The collaboration between UBS and Wharton is part of a burgeoning movement among some of the nation's top banks, accounting firms, and management consultancies to recruit talent in a new way. Instead of chasing the recent graduates of top business schools, or raiding the competition, the idea is to woo highly skilled women who have left the workforce, usually to have children.
In just the past few years, spurred largely by a tight market for white-collar labor, firms such as the investment banks Lehman Brothers and Goldman Sachs have launched targeted recruiting programs. A new class of headhunters and human resources consultants has emerged to help smaller companies do the same. Other companies, including the accounting firm Ernst and Young and management consultancy Booz Allen Hamilton, have programs that allow women taking time off to keep in touch with the firm and even do occasional work until they're ready to return. Elite business schools like Dartmouth's Tuck School and the Harvard Business School have programs similar to Wharton's, and the how-tos of finding and hiring women coming off a career break - women who are ``onramping," in the current human-resources parlance - are hot topics in business school classrooms.

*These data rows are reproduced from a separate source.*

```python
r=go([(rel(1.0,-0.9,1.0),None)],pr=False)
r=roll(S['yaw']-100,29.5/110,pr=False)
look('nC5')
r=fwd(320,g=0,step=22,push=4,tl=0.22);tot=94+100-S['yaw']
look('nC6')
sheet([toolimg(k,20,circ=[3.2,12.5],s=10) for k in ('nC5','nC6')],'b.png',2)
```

So far, these efforts are still new, and small: Wharton's Career Comeback program had 60 graduates this fall, and Lehman Brothers, a company with 28,000 employees, has hired 31 women and three men through its Encore program. Nonetheless, the idea of creating a systematic recruiting process for women looking to get back into the workforce, rather than something more ad hoc - or rather than ignoring them completely - marks an important shift. And the fact that the companies instituting these programs are hard-charging financial services firms with reputations for making few concessions to their employees' lifestyles could be a sign, some believe, of much broader changes to come in the corporate world.